Характеризуя иммуногистохимические маркеры, применяемые для верификации ГЦК, необходимо добавить, что эффективность такой диагностики повышается при использовании несколько антител. Как мы уже указывали, чувствительность и специфичность глутаминсинтетазы при диагностике высоко дифференцированной ГЦК составляет 59 % и 86 % соответственно, глипикана-3 – 69 % и 91 %, белка теплового шока 70–78 % и 95 % соответственно. Использование же двух из трех этих антител повышало чувствительность до 72 % и специфичность до 100 %. Наиболее эффективным, по мнению [13], является применение белка теплового шока 70 и глипикана-3.

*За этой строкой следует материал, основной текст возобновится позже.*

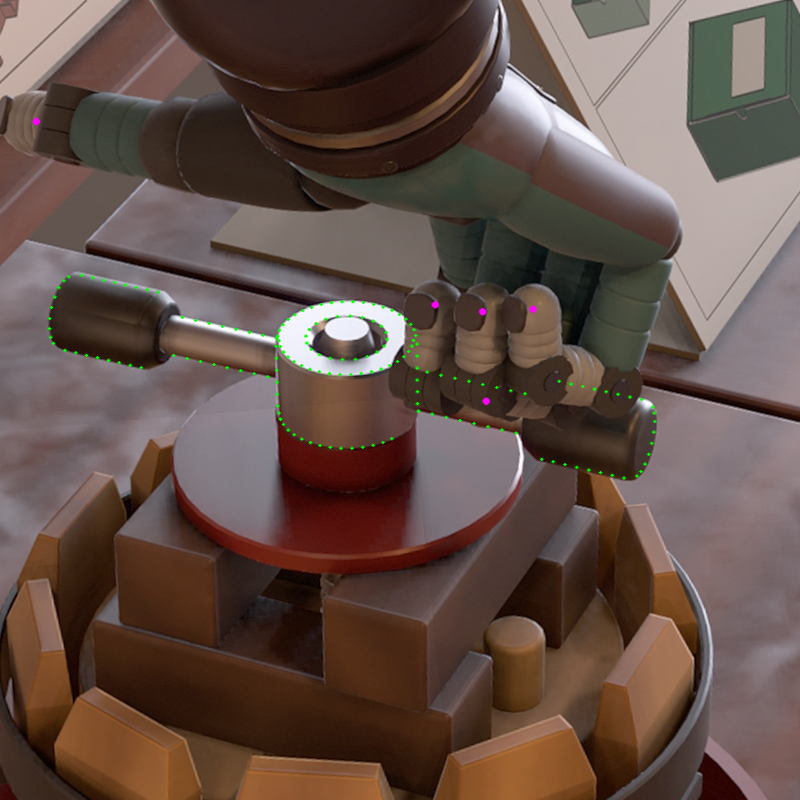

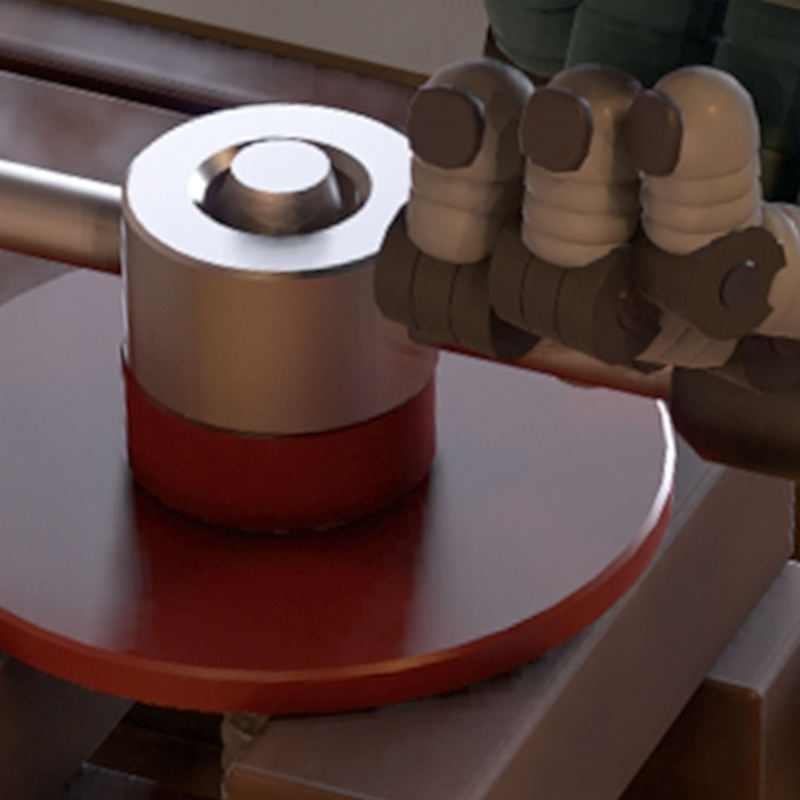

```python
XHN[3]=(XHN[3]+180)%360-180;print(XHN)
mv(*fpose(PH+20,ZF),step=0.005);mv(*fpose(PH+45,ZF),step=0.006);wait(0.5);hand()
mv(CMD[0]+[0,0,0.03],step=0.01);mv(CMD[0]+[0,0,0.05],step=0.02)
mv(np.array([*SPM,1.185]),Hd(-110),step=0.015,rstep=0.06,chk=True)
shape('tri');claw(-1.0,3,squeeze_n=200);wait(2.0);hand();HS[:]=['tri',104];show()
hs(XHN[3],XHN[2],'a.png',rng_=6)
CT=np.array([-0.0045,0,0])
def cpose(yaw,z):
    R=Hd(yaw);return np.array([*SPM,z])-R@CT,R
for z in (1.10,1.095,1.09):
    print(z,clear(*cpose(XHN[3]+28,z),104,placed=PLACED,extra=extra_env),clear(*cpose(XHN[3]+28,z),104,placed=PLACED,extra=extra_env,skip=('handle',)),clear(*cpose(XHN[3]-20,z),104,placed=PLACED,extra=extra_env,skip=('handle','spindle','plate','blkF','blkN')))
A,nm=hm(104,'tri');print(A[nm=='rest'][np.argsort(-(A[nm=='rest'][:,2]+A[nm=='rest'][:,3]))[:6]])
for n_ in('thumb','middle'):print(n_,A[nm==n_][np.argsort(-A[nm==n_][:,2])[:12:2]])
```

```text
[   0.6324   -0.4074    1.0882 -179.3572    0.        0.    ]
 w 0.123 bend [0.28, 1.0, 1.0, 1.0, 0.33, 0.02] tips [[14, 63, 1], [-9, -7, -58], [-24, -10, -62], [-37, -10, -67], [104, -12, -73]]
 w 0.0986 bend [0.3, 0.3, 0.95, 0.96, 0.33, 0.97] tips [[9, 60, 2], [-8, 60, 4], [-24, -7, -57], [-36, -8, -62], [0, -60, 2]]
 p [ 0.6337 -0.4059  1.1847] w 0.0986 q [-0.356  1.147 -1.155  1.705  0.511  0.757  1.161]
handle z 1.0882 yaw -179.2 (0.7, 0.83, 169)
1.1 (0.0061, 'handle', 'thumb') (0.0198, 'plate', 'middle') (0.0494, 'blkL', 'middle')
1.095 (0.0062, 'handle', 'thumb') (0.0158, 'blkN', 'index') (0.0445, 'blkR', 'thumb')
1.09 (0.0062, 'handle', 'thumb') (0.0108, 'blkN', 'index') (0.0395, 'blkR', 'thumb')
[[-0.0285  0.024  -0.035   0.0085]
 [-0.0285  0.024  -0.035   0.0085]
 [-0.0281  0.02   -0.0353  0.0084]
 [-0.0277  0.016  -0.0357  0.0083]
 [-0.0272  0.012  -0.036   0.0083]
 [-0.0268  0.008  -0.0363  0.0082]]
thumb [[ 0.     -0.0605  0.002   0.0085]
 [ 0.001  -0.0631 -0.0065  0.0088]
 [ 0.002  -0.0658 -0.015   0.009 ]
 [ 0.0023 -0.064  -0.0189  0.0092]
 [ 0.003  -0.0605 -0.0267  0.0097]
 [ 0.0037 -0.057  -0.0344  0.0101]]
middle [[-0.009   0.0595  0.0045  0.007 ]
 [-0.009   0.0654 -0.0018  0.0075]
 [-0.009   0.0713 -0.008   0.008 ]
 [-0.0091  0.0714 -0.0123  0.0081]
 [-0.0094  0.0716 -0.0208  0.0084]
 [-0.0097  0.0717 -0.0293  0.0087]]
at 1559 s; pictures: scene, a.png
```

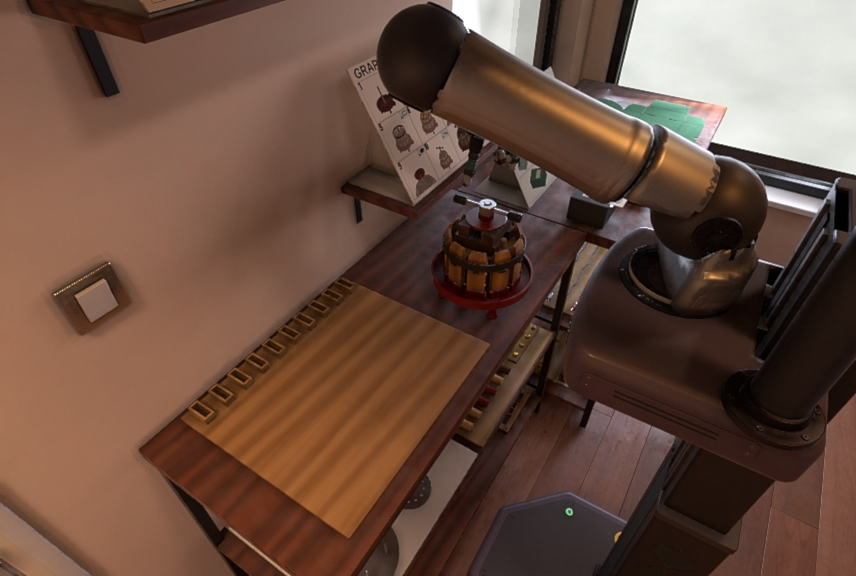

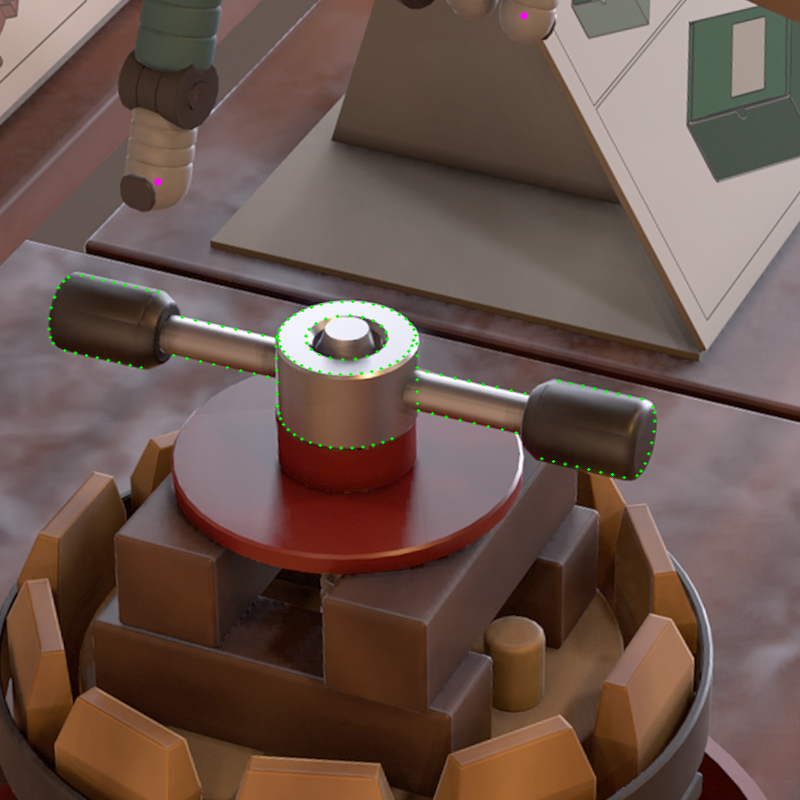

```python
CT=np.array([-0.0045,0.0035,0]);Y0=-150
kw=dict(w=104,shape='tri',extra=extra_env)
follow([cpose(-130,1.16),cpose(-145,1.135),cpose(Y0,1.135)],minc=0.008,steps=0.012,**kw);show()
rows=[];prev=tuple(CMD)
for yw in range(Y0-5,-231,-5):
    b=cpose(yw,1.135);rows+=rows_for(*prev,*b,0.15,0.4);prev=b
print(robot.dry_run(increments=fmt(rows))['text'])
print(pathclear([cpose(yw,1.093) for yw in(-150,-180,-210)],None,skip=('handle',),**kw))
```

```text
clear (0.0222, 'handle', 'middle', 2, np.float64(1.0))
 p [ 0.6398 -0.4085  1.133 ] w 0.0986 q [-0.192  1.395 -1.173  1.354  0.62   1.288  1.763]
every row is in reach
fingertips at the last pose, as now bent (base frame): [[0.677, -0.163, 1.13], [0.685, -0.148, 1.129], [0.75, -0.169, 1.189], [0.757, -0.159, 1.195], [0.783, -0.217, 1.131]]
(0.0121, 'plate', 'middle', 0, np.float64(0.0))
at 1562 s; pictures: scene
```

Таким образом, иммуногистохимическое исследование закономерно считается эффективным методом патогистологического исследования, позволяющим проводить объективную диагностику гепатоцеллюлярной карциномы, дифференциальную ее диагностику с опухолеподобными изменениями и метастазами других новообразований, а также определять прогноз заболевания.